A History & Overview of EEE

Since 1996, the UCI’s Electronic Educational Environment (EEE –
eee.uci.edu) course management system has been an integral part of UCI’s
strong educational mission. With a high participation rate of 100% of
students and 98% of faculty, EEE has been the primary academic portal
driving instructional technology needs of the UCI campus.

EEE offers over 20 instructional and administrative applications to all
UCI instructors and students ranging from course Web sites, online
MessageBoard, Chat, GradeBook, teaching Evaluations, Quiz tool, and
rosters, to DropBox, Surveys, and many more. Services provided by EEE
facilitate and promote student and faculty communication and enhance the
teaching and learning experience at UCI.

For over a decade, EEE has become one of the most popular and highly
regarded technological systems across the campus. With 4.1 million hits
per day, EEE is the second most frequently visited Web site on campus.
EEE’s competitive advantage and its remarkable successful history stem
from 1) maintaining direct and productive partnerships with faculty and
key constituent units (OIT, Library, Registrar, and DUE); 2) creating a
faculty-driven custom-built system, shaped over the past many years with
direct faculty input and experience.

EEE is an effectively and efficiently run enterprise system which presents
enormous cost, time, and resource saving opportunities to faculty,
teaching assistants, and administrative support staff (e.g. teaching
evaluations, grading, online quizzes, and Rapid Return).
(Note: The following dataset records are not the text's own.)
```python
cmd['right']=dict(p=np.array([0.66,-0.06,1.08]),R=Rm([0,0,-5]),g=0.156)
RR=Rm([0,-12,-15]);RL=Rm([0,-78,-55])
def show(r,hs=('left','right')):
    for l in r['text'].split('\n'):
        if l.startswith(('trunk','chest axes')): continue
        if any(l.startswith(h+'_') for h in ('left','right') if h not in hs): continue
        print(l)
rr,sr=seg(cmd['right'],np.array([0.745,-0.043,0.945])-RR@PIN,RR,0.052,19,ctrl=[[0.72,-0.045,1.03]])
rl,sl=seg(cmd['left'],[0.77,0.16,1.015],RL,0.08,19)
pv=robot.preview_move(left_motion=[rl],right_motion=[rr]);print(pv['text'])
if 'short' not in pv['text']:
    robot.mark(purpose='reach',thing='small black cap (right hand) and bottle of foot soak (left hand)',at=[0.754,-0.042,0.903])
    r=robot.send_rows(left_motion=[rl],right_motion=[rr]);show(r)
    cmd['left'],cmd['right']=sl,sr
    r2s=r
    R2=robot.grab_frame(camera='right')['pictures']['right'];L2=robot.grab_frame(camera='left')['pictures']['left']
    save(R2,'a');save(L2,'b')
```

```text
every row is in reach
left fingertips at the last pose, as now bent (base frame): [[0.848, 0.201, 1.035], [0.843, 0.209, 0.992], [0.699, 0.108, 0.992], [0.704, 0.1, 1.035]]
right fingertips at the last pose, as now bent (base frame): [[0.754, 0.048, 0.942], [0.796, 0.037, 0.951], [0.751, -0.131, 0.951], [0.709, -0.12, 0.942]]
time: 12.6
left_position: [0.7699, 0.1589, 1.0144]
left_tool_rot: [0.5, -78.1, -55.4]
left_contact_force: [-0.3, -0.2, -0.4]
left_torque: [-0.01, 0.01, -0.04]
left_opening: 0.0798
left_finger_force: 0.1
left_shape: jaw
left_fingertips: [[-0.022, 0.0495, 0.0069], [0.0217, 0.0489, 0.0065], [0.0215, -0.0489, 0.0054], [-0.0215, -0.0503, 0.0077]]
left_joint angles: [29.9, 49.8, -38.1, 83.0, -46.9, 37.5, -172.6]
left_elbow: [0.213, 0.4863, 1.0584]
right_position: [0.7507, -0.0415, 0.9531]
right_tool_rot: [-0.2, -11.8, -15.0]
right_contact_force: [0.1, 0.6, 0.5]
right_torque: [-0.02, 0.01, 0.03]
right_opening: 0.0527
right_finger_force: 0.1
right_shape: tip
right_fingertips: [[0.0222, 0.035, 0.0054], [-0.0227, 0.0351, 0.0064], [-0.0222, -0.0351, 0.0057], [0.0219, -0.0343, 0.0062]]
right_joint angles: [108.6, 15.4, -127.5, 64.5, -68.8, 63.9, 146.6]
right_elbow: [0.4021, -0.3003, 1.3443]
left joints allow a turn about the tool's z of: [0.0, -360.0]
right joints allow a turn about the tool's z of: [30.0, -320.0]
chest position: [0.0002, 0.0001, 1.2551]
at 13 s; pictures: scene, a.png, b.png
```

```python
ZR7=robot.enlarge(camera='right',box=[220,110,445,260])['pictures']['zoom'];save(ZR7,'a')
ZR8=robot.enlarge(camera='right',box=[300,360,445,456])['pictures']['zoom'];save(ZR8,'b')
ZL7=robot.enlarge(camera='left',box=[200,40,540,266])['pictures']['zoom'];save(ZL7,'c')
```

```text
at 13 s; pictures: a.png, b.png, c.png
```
It is critical to continue to build on this success and adapt to the
drastically changing need of our students and faculty due to the
economical pressure. We must rethink instructional technology offerings,
develop and support more flexibility, allow for innovation and creativity,
and prepare to integrate with variety of teaching styles and formats (such
as hybrid and online). In order to maintain UCI’s highest standards for
teaching, we must continue to invest, support expansion of instructional
technology offerings, and follow through the University’s strategic plan
statement, as stated, “Goal: experiment with new forms of teaching and
learning in and outside of the classrooms. Integrate technological support
more thoroughly into traditional classes and explore more uses for
distance learning and Web-based instruction …” (Page 69).